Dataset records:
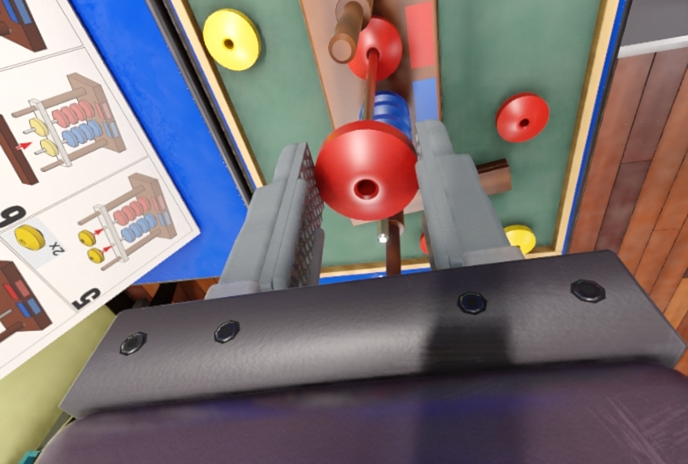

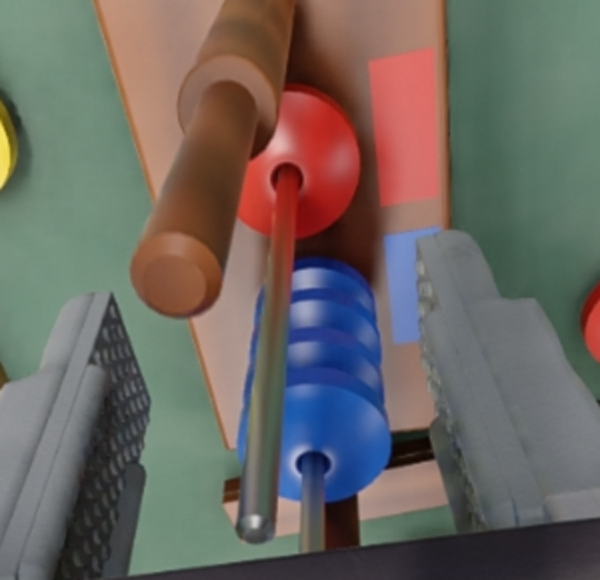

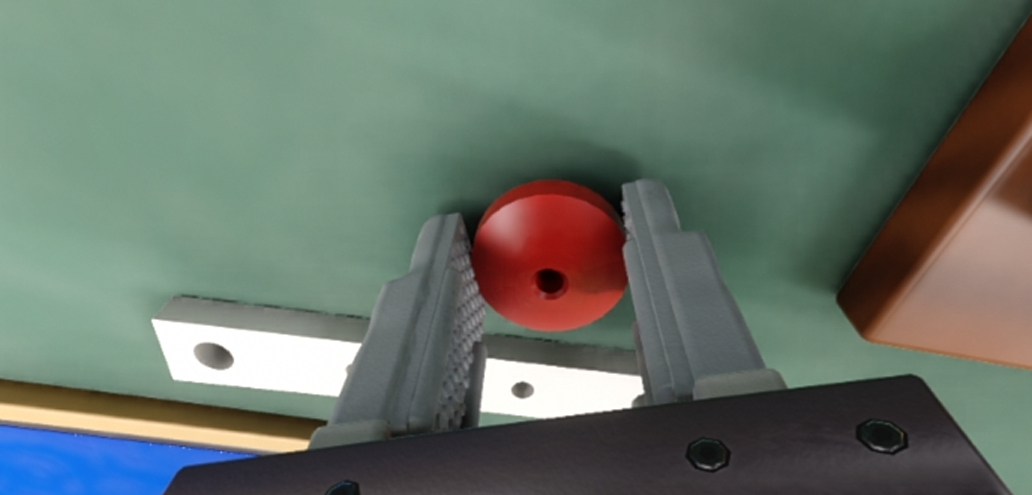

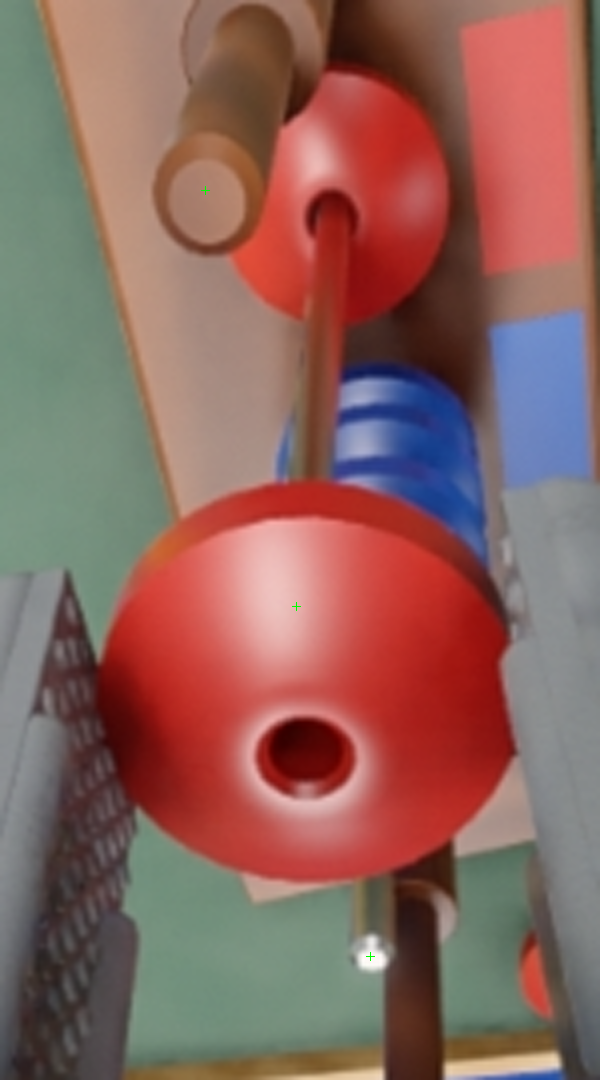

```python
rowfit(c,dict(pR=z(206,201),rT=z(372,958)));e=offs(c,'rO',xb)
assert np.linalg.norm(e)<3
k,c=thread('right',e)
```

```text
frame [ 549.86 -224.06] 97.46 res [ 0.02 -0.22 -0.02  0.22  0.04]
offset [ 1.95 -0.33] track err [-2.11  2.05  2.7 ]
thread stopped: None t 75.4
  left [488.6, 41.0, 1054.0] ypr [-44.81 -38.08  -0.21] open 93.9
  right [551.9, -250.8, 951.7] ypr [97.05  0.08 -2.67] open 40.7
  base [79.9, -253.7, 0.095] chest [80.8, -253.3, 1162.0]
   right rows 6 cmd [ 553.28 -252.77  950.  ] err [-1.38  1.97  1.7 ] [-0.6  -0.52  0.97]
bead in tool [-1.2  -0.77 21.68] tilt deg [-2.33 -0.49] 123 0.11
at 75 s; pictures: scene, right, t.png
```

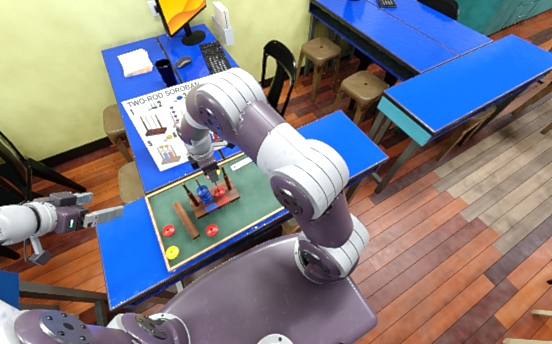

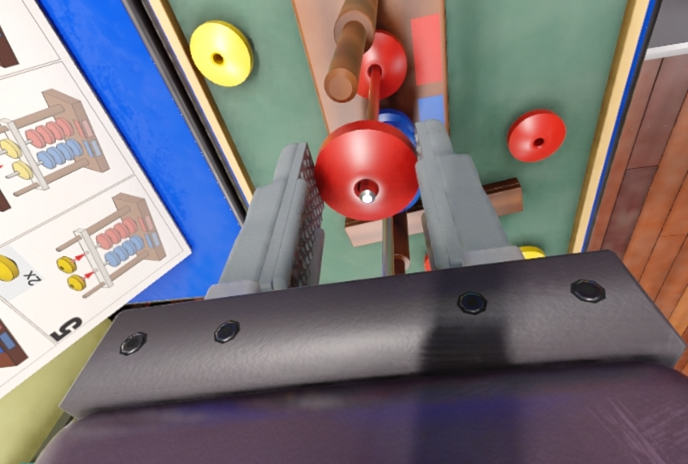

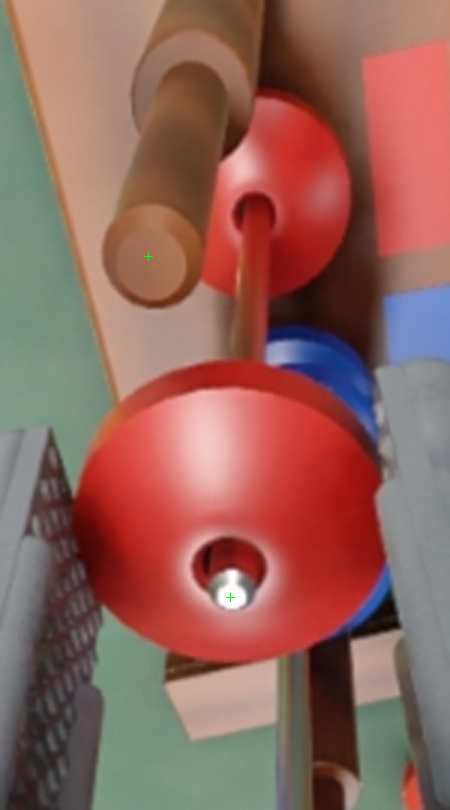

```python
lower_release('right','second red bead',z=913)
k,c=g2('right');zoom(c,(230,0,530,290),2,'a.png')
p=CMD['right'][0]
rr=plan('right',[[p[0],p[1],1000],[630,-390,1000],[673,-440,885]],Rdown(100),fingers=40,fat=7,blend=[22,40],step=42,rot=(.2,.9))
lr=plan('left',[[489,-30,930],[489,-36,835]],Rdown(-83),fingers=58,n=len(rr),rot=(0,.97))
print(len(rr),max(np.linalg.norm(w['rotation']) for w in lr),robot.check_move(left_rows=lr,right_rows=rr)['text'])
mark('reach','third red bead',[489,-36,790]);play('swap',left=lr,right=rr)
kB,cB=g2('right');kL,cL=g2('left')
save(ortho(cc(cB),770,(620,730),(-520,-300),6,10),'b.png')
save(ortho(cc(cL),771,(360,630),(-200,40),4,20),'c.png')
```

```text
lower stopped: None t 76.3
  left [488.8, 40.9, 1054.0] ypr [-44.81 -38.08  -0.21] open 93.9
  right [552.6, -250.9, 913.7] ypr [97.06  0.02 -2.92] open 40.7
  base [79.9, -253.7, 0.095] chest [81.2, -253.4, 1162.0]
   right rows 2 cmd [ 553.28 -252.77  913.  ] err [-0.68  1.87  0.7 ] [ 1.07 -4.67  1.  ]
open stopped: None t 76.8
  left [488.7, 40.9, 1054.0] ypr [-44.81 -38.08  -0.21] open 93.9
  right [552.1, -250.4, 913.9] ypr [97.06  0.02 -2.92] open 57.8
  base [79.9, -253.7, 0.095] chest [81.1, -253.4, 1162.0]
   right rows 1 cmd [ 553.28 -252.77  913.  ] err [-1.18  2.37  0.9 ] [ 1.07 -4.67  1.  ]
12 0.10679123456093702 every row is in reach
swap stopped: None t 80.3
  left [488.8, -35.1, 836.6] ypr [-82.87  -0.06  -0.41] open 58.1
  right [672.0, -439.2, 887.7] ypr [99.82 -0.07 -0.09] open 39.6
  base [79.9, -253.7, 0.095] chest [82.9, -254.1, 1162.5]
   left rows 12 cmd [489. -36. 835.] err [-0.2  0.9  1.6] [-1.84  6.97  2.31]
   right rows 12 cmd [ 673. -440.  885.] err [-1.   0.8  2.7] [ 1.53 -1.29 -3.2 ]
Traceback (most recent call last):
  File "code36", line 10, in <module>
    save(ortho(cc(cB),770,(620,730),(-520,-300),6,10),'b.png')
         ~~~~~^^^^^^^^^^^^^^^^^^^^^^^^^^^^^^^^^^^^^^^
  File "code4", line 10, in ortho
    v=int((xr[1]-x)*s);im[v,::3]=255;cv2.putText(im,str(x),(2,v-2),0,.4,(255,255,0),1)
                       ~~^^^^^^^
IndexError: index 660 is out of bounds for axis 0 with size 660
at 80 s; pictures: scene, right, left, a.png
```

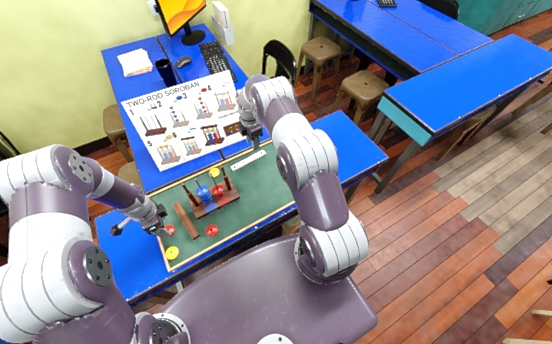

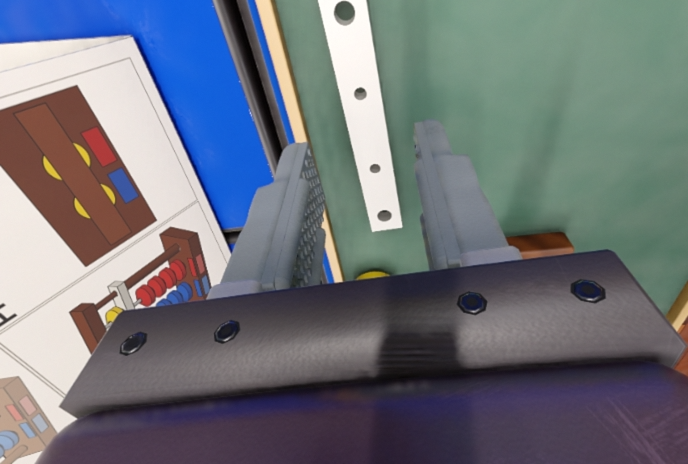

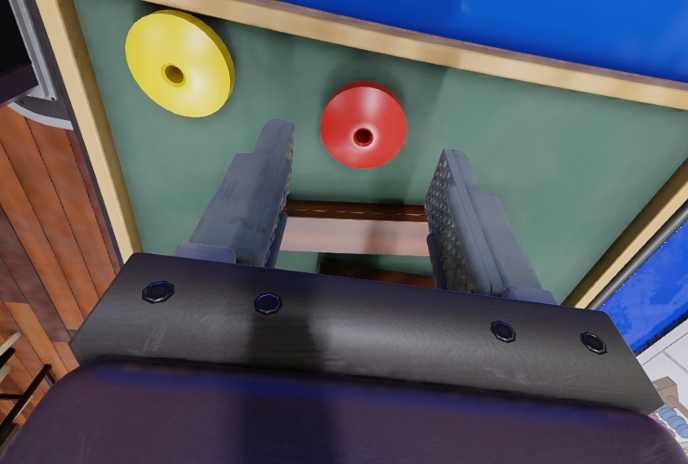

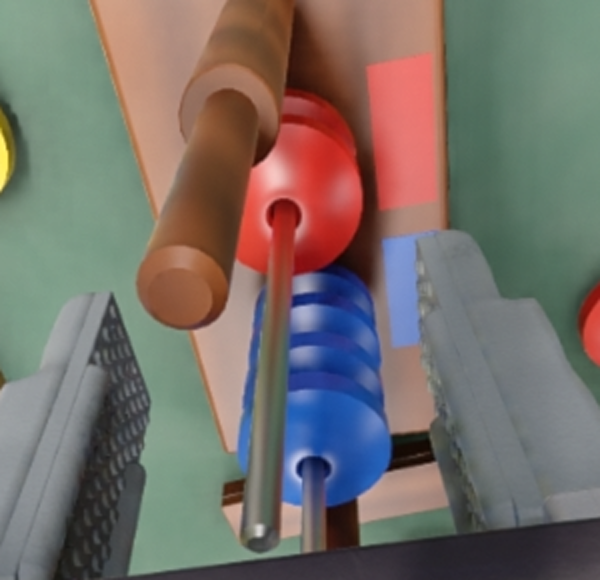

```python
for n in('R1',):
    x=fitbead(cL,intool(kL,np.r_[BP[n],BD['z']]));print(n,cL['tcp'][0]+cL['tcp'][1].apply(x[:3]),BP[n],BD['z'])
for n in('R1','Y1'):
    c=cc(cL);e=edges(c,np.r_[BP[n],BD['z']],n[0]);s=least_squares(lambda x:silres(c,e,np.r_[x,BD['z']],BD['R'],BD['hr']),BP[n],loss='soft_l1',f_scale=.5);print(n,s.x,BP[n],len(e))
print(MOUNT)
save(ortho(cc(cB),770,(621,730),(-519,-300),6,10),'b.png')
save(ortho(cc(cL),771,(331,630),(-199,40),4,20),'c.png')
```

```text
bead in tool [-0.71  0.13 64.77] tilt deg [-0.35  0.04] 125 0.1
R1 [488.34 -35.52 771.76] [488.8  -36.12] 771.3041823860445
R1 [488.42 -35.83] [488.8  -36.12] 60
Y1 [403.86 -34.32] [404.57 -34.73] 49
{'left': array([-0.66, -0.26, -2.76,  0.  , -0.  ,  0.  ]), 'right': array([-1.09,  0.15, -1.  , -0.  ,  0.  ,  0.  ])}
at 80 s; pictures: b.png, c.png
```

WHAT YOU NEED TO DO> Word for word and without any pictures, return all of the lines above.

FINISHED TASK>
```python
rowfit(c,dict(pR=z(206,201),rT=z(372,958)));e=offs(c,'rO',xb)
assert np.linalg.norm(e)<3
k,c=thread('right',e)
```

```text
frame [ 549.86 -224.06] 97.46 res [ 0.02 -0.22 -0.02  0.22  0.04]
offset [ 1.95 -0.33] track err [-2.11  2.05  2.7 ]
thread stopped: None t 75.4
  left [488.6, 41.0, 1054.0] ypr [-44.81 -38.08  -0.21] open 93.9
  right [551.9, -250.8, 951.7] ypr [97.05  0.08 -2.67] open 40.7
  base [79.9, -253.7, 0.095] chest [80.8, -253.3, 1162.0]
   right rows 6 cmd [ 553.28 -252.77  950.  ] err [-1.38  1.97  1.7 ] [-0.6  -0.52  0.97]
bead in tool [-1.2  -0.77 21.68] tilt deg [-2.33 -0.49] 123 0.11
at 75 s; pictures: scene, right, t.png
```




```python
lower_release('right','second red bead',z=913)
k,c=g2('right');zoom(c,(230,0,530,290),2,'a.png')
p=CMD['right'][0]
rr=plan('right',[[p[0],p[1],1000],[630,-390,1000],[673,-440,885]],Rdown(100),fingers=40,fat=7,blend=[22,40],step=42,rot=(.2,.9))
lr=plan('left',[[489,-30,930],[489,-36,835]],Rdown(-83),fingers=58,n=len(rr),rot=(0,.97))
print(len(rr),max(np.linalg.norm(w['rotation']) for w in lr),robot.check_move(left_rows=lr,right_rows=rr)['text'])
mark('reach','third red bead',[489,-36,790]);play('swap',left=lr,right=rr)
kB,cB=g2('right');kL,cL=g2('left')
save(ortho(cc(cB),770,(620,730),(-520,-300),6,10),'b.png')
save(ortho(cc(cL),771,(360,630),(-200,40),4,20),'c.png')
```

```text
lower stopped: None t 76.3
  left [488.8, 40.9, 1054.0] ypr [-44.81 -38.08  -0.21] open 93.9
  right [552.6, -250.9, 913.7] ypr [97.06  0.02 -2.92] open 40.7
  base [79.9, -253.7, 0.095] chest [81.2, -253.4, 1162.0]
   right rows 2 cmd [ 553.28 -252.77  913.  ] err [-0.68  1.87  0.7 ] [ 1.07 -4.67  1.  ]
open stopped: None t 76.8
  left [488.7, 40.9, 1054.0] ypr [-44.81 -38.08  -0.21] open 93.9
  right [552.1, -250.4, 913.9] ypr [97.06  0.02 -2.92] open 57.8
  base [79.9, -253.7, 0.095] chest [81.1, -253.4, 1162.0]
   right rows 1 cmd [ 553.28 -252.77  913.  ] err [-1.18  2.37  0.9 ] [ 1.07 -4.67  1.  ]
12 0.10679123456093702 every row is in reach
swap stopped: None t 80.3
  left [488.8, -35.1, 836.6] ypr [-82.87  -0.06  -0.41] open 58.1
  right [672.0, -439.2, 887.7] ypr [99.82 -0.07 -0.09] open 39.6
  base [79.9, -253.7, 0.095] chest [82.9, -254.1, 1162.5]
   left rows 12 cmd [489. -36. 835.] err [-0.2  0.9  1.6] [-1.84  6.97  2.31]
   right rows 12 cmd [ 673. -440.  885.] err [-1.   0.8  2.7] [ 1.53 -1.29 -3.2 ]
Traceback (most recent call last):
  File "code36", line 10, in <module>
    save(ortho(cc(cB),770,(620,730),(-520,-300),6,10),'b.png')
         ~~~~~^^^^^^^^^^^^^^^^^^^^^^^^^^^^^^^^^^^^^^^
  File "code4", line 10, in ortho
    v=int((xr[1]-x)*s);im[v,::3]=255;cv2.putText(im,str(x),(2,v-2),0,.4,(255,255,0),1)
                       ~~^^^^^^^
IndexError: index 660 is out of bounds for axis 0 with size 660
at 80 s; pictures: scene, right, left, a.png
```





```python
for n in('R1',):
    x=fitbead(cL,intool(kL,np.r_[BP[n],BD['z']]));print(n,cL['tcp'][0]+cL['tcp'][1].apply(x[:3]),BP[n],BD['z'])
for n in('R1','Y1'):
    c=cc(cL);e=edges(c,np.r_[BP[n],BD['z']],n[0]);s=least_squares(lambda x:silres(c,e,np.r_[x,BD['z']],BD['R'],BD['hr']),BP[n],loss='soft_l1',f_scale=.5);print(n,s.x,BP[n],len(e))
print(MOUNT)
save(ortho(cc(cB),770,(621,730),(-519,-300),6,10),'b.png')
save(ortho(cc(cL),771,(331,630),(-199,40),4,20),'c.png')
```

```text
bead in tool [-0.71  0.13 64.77] tilt deg [-0.35  0.04] 125 0.1
R1 [488.34 -35.52 771.76] [488.8  -36.12] 771.3041823860445
R1 [488.42 -35.83] [488.8  -36.12] 60
Y1 [403.86 -34.32] [404.57 -34.73] 49
{'left': array([-0.66, -0.26, -2.76,  0.  , -0.  ,  0.  ]), 'right': array([-1.09,  0.15, -1.  , -0.  ,  0.  ,  0.  ])}
at 80 s; pictures: b.png, c.png
```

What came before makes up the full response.